Flux.ai vs KiCad: AI collaboration or local control?
Flux brings AI work and multi-editor projects into one paid environment. KiCad is free, open source, and local.
Updated 2026-07-10
Flux and KiCad represent two good but different ways to design a PCB. Flux packages AI chat, task completion, private projects, and imports into a subscription product. KiCad gives you a complete open-source schematic and PCB suite with no license fee [5]. The better choice depends on which cost you are trying to remove: coordination and repetitive work, or software subscriptions and cloud dependence.
Flux vs KiCad at a glance
| Decision | Flux | KiCad |
|---|---|---|
| Price | $20/mo Starter; $142/mo Pro [1] [3] | Free and open source [5] |
| AI workflow | AI chat and task completion included on paid plans [2] | Not covered by the cited KiCad source |
| Team projects | Pro supports up to 20 editors per project [4] | Local workflow; teams choose their own sharing and version-control setup |
| Control | Subscription workspace with project limits determined by plan | Open-source application and locally managed project files [5] |
Where Flux has the clearer advantage
Flux reduces the number of separate tools a team has to assemble. Starter includes AI chat and task completion, 10 monthly ACUs, up to 50 private projects, unlimited public projects, and KiCad part import [2]. Pro expands that to 100 ACUs per editor, unlimited private projects, up to 20 editors per project, and Altium and Cadence project import [4].

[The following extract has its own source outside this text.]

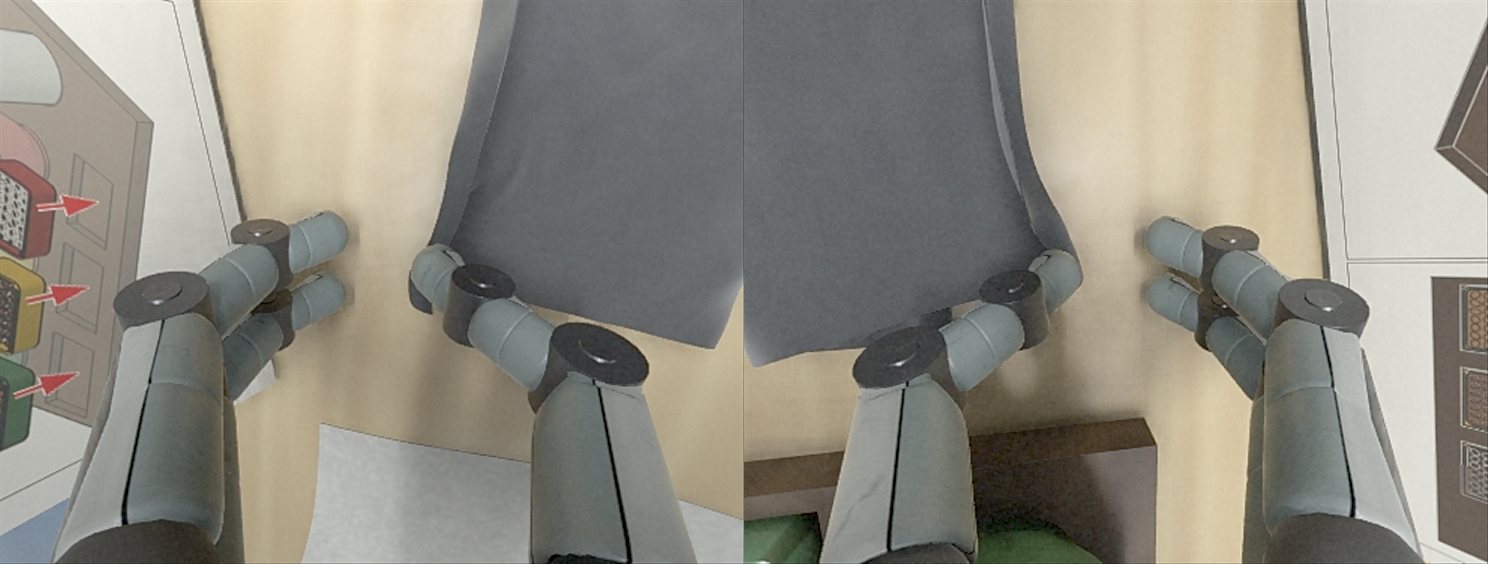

That bundle is the reason to choose Flux. A small team can keep the project, AI assistance, and editor access inside one shared operating model. If review loops and repetitive research are consuming engineering time, Flux has a credible path to paying for itself even though KiCad is free.
Where KiCad remains hard to beat
KiCad is a free, open-source, cross-platform suite for schematic capture and PCB layout; its homepage describes the software as “all forever free” [5]. That makes it the stronger choice when local control, offline access, and zero recurring license cost are the priority.
The trade is operational. KiCad gives the team control over its files and tooling, while the team supplies its own collaboration, AI, and workflow glue. Flux charges for bringing more of that work into one product.
Which should you choose?
Compare the wider field in our Flux.ai alternatives guide or review Flux pricing and ACUs.
Sources
- Flux's Starter plan is $20 per editor per month on monthly billing ($16 when billed annually). Flux pricing page (verified 2026-07-09, archived copy).
- Flux's Starter plan includes AI chat and task completion, 10 ACUs per month, up to 50 private projects, unlimited public projects, and KiCad part import. Flux pricing page (verified 2026-07-09, archived copy).
- Flux's Pro plan is $142 per editor per month ($112 when billed annually) and includes 100 ACUs (Agent Compute Units) per editor per month. That is roughly a 7x jump from the $20 Starter plan, with no pricing tier in between; above Pro, Flux lists a Teams tier at $158 per editor per month and an Enterprise tier. Flux pricing page (verified 2026-07-09, archived copy).
- Flux's Pro plan includes AI chat and task completion, 100 ACUs per month per editor, unlimited private projects, up to 20 editors per project, KiCad part import, and Altium and Cadence project import. Flux pricing page (verified 2026-07-09, archived copy).
- KiCad is a free, open-source, cross-platform PCB design suite for schematic capture and PCB layout; its homepage describes using it "all forever free." KiCad homepage (verified 2026-07-09, archived copy).